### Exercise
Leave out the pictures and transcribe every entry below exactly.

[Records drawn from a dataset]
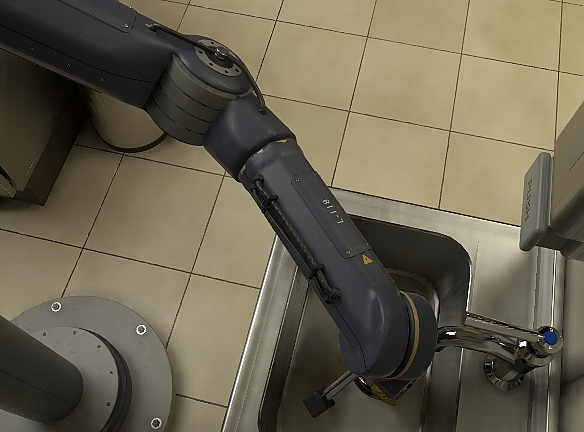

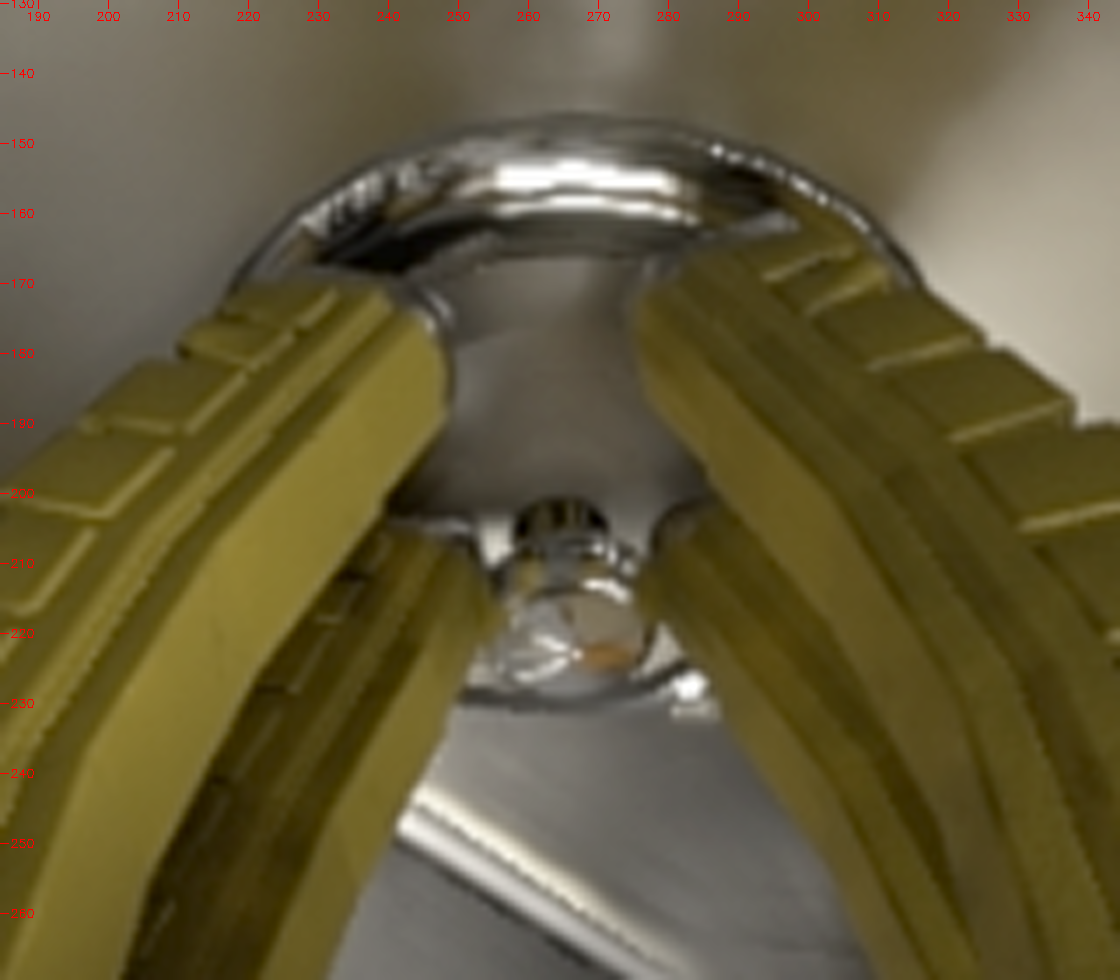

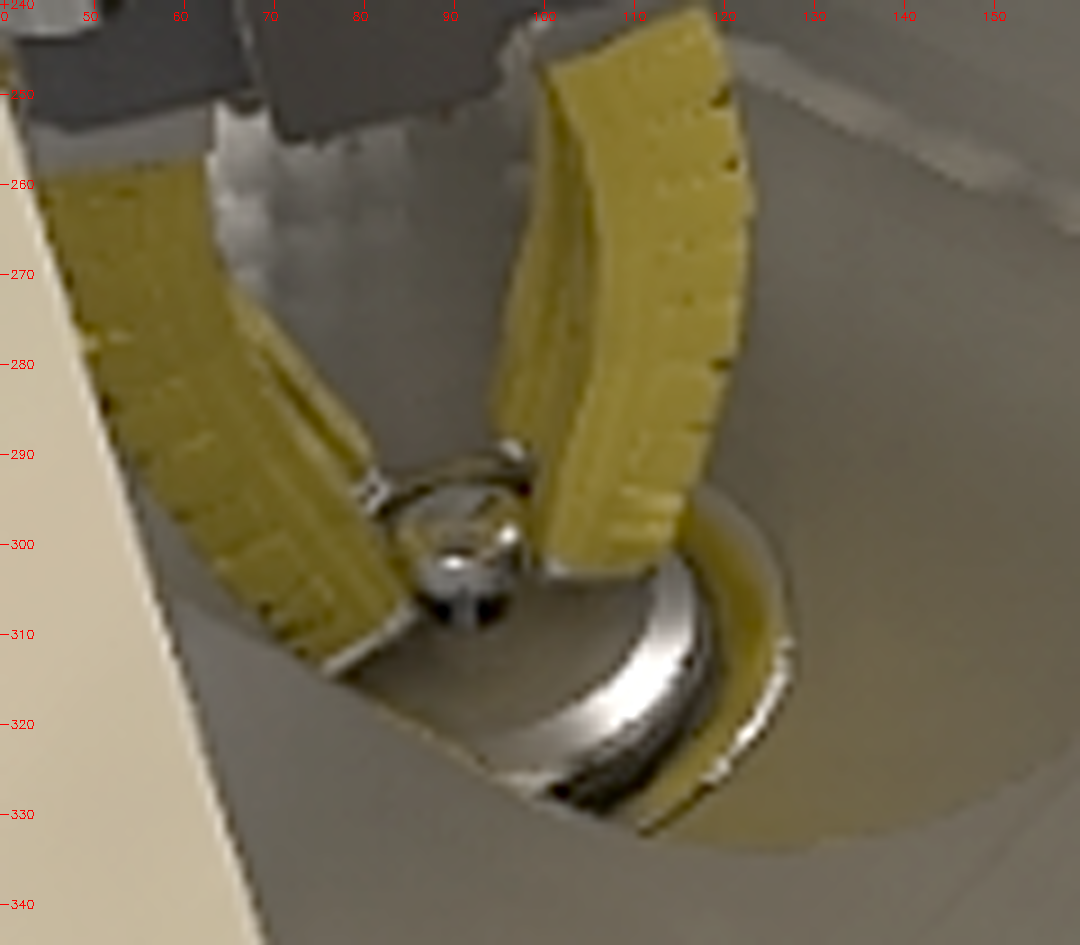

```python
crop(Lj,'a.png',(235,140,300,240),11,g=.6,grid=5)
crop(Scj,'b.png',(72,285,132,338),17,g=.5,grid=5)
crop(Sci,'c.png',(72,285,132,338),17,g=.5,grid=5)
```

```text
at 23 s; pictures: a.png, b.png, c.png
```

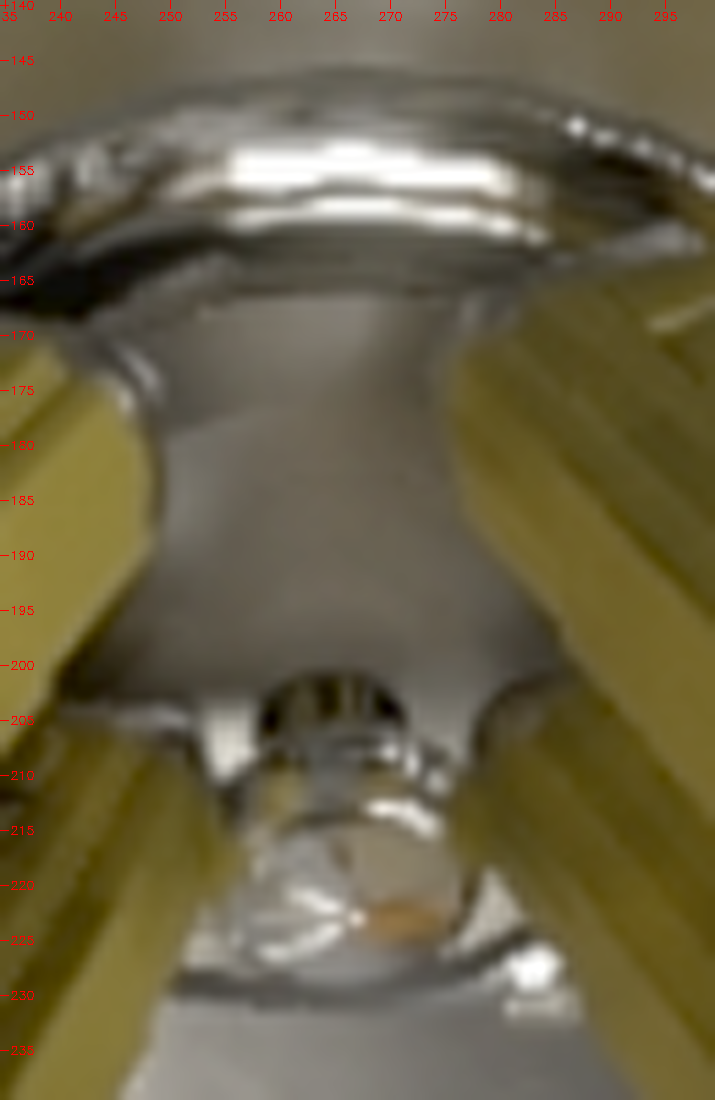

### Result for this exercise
```python
crop(Lj,'a.png',(235,140,300,240),11,g=.6,grid=5)
crop(Scj,'b.png',(72,285,132,338),17,g=.5,grid=5)
crop(Sci,'c.png',(72,285,132,338),17,g=.5,grid=5)
```

```text
at 23 s; pictures: a.png, b.png, c.png
```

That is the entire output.